Album of the Week

Ryan Adams has finally found a focused musical stride with the release of his tenth pseudo-solo album Cardinology. Pseudo-solo because this release is not a solo effort what-so-ever, as it is credited to Ryan Adams & the Cardinals, his beloved--and incredibly tight--backing band who started recording with Adams back in 2005 on both Cold Roses and Jacksonville City Nights albums, and then again in 2007 on his Easy Tiger LP and Follow The Lights EP. In recent interviews, the notoriously rebellious alt-country singer-songwriter too often known more for his drinking, drugging and erratic behavior than his music is adamant that his solo days are behind him. He's a band man from here on out and by the sounds of Cardinology, this new camaraderie coupled with Adams' recent sobriety suits him well.

What hasn't changed in Adams' music is his knack for sentimentality ("Crossed Out Name" and "Evergreen" being two prime examples) and more so than that, the willingness to time and time again don his heart on his sleeve with lyrics that so often speak of heartache, love lost and pain as the human condition. With the exception of the album's only real rockin' track "Magick," Cardinology is a mostly contemplative and mellow affair.

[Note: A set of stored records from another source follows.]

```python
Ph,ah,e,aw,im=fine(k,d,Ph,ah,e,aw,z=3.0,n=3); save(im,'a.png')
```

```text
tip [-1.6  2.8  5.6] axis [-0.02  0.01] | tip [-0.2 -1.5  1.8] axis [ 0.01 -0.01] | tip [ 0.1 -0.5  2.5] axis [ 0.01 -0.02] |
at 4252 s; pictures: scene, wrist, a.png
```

You also have to hand it to the Cardinals for their musical dexterity. Though it's safe to categorize Cardinology under the genre of country rock (the guitar solo in "Like Yesterday" sounds an awful lot like the Allman Brothers' "Blue Sky") due to the omnipresence of electric and acoustic guitars interwoven with the slide guitar on most tracks, they stray from this comfort zone with surprising agility. Case in point, "Fix It," the first single and best stand-alone song from the album shows no signs of country twang, instead delivering a soulful guitar groove behind Adams' pleading lyrics to a past lover for a reprieve from senseless heartache. The band flips the switch back to rock riffs with "Go Easy," another ode to past lovers, but with Adams taking a softer approach to the demise of a doomed relationship by stating, "I love you still, and I always will." Pure heart on sleeve declarations.

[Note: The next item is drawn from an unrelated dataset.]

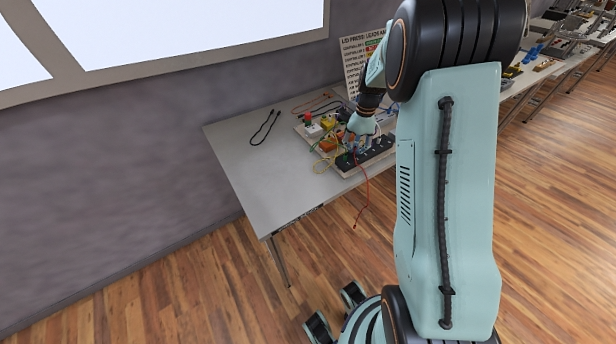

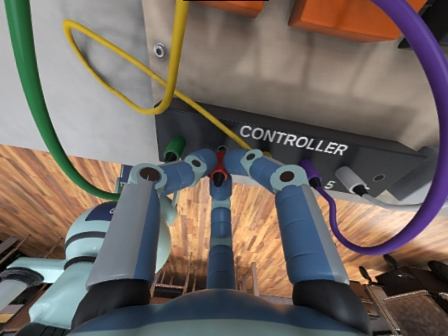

"Born Into A Light" is the uplifting debut track on Cardinology that finds Adams harmonizing about "faith and hope, and all the strength to cope," surely inspired by the younger darker days behind him now. Darker days that again find themselves front and center on the album's quiet closer, "Stop." Backed by piano, strings and little else, Adams' voice shakes on this sleeping beauty as he speaks plainly and freely to his time spent in rehab fighting inner demons.

Prolific is a word often associated with Adam's writing--songwriting, blogging, authoring, etc.--as it seems he has a bottomless well of words to cull from within and push forth into the world with no regard for whether anyone is actually interested in hearing his musings or not. Over the last eight years of his career, Adams has released ten albums, three in 2005 alone, to drastically different critical acclaim and disdain. He falls amongst that list of brilliant artists who are either loved or hated, with middle grounders being scarce in the mix. Cardinology might not convert the non-believers, but the middle-of-the-roaders out there may find themselves wooed by Adams' unwavering knack for powerful songwriting, his new found humility and that band of killer musicians known as the Cardinals who seamlessly pull it all together.